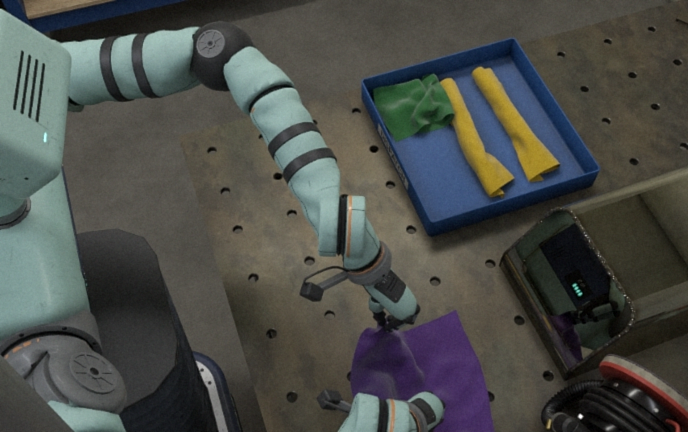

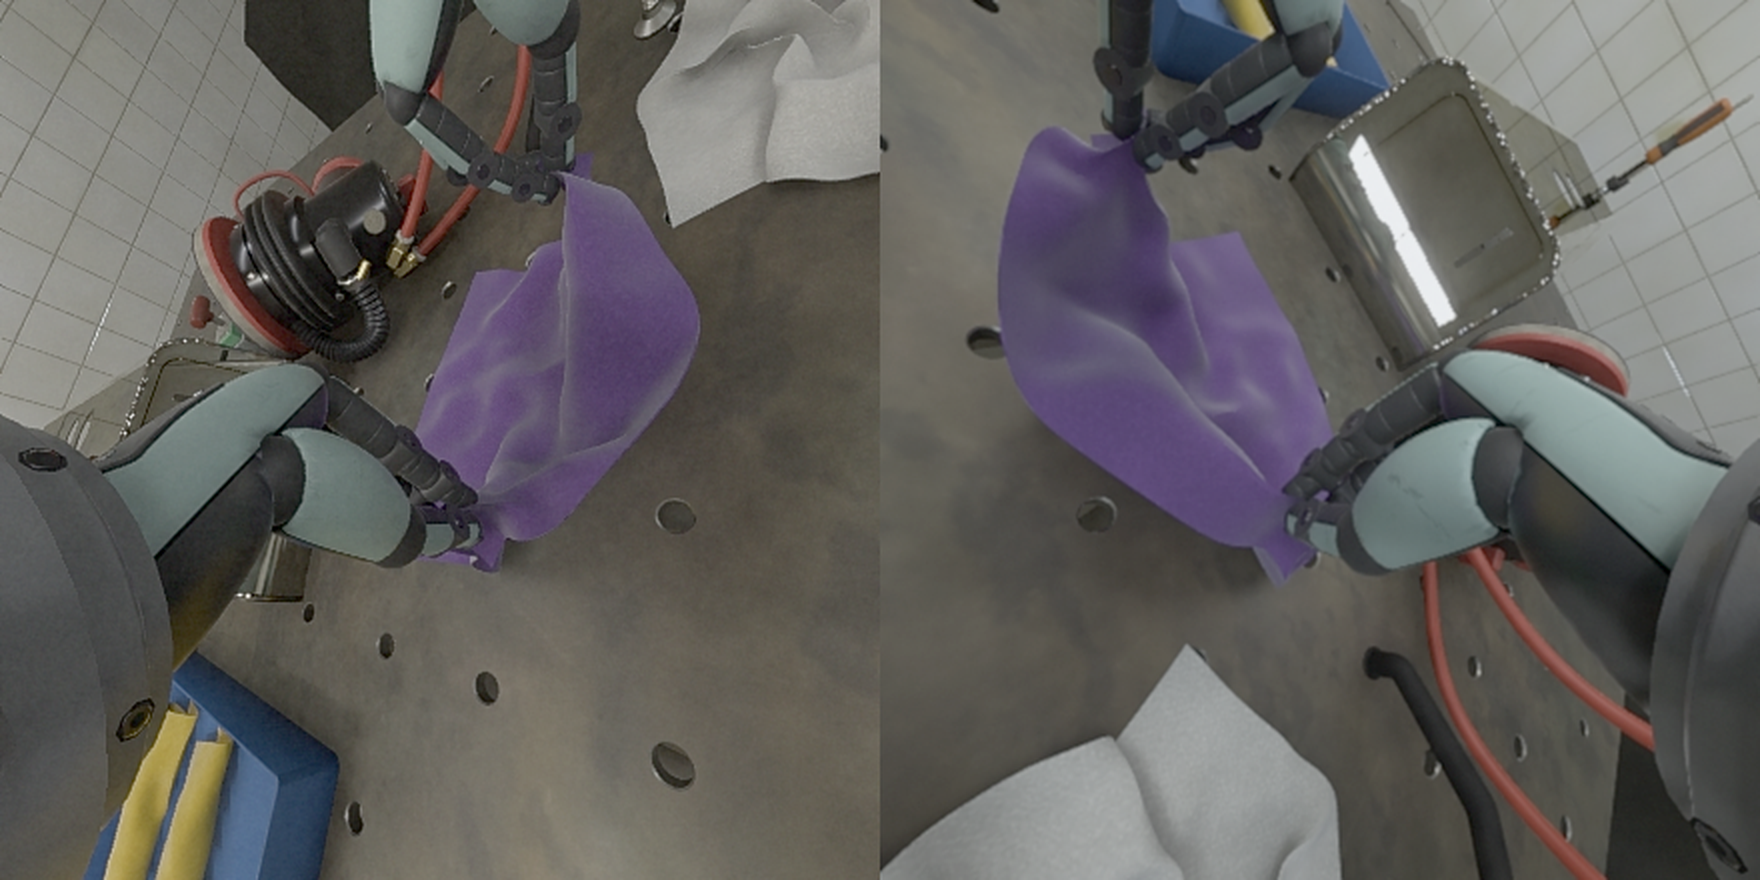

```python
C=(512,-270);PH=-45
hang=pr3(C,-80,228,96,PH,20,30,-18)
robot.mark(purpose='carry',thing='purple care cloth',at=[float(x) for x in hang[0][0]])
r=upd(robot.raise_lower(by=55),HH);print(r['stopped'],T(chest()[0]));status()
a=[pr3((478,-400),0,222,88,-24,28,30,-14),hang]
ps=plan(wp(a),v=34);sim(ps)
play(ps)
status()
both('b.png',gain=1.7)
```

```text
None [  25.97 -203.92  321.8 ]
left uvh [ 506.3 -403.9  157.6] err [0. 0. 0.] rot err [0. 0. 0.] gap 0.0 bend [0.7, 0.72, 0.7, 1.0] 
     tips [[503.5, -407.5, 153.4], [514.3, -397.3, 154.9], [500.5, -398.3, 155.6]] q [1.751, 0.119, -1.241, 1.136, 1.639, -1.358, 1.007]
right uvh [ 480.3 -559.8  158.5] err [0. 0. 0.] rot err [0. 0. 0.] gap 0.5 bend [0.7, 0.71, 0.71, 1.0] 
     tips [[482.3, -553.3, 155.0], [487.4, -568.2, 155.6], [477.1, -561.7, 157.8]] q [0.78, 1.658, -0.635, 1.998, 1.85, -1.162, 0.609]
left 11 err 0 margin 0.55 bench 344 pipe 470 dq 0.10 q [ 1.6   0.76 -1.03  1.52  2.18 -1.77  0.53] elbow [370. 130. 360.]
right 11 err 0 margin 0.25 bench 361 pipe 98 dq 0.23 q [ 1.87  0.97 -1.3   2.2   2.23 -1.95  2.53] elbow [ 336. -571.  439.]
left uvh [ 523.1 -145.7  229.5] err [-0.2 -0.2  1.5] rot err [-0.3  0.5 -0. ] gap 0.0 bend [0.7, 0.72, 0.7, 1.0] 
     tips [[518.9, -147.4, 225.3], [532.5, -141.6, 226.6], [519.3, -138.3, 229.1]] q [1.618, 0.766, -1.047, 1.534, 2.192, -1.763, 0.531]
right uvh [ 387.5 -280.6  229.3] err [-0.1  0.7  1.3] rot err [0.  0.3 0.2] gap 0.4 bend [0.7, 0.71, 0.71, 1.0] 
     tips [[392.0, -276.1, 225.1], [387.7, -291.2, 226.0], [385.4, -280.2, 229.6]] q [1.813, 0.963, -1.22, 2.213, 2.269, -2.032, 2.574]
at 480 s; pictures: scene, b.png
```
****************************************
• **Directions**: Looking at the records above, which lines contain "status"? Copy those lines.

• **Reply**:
r=upd(robot.raise_lower(by=55),HH);print(r['stopped'],T(chest()[0]));status()
status()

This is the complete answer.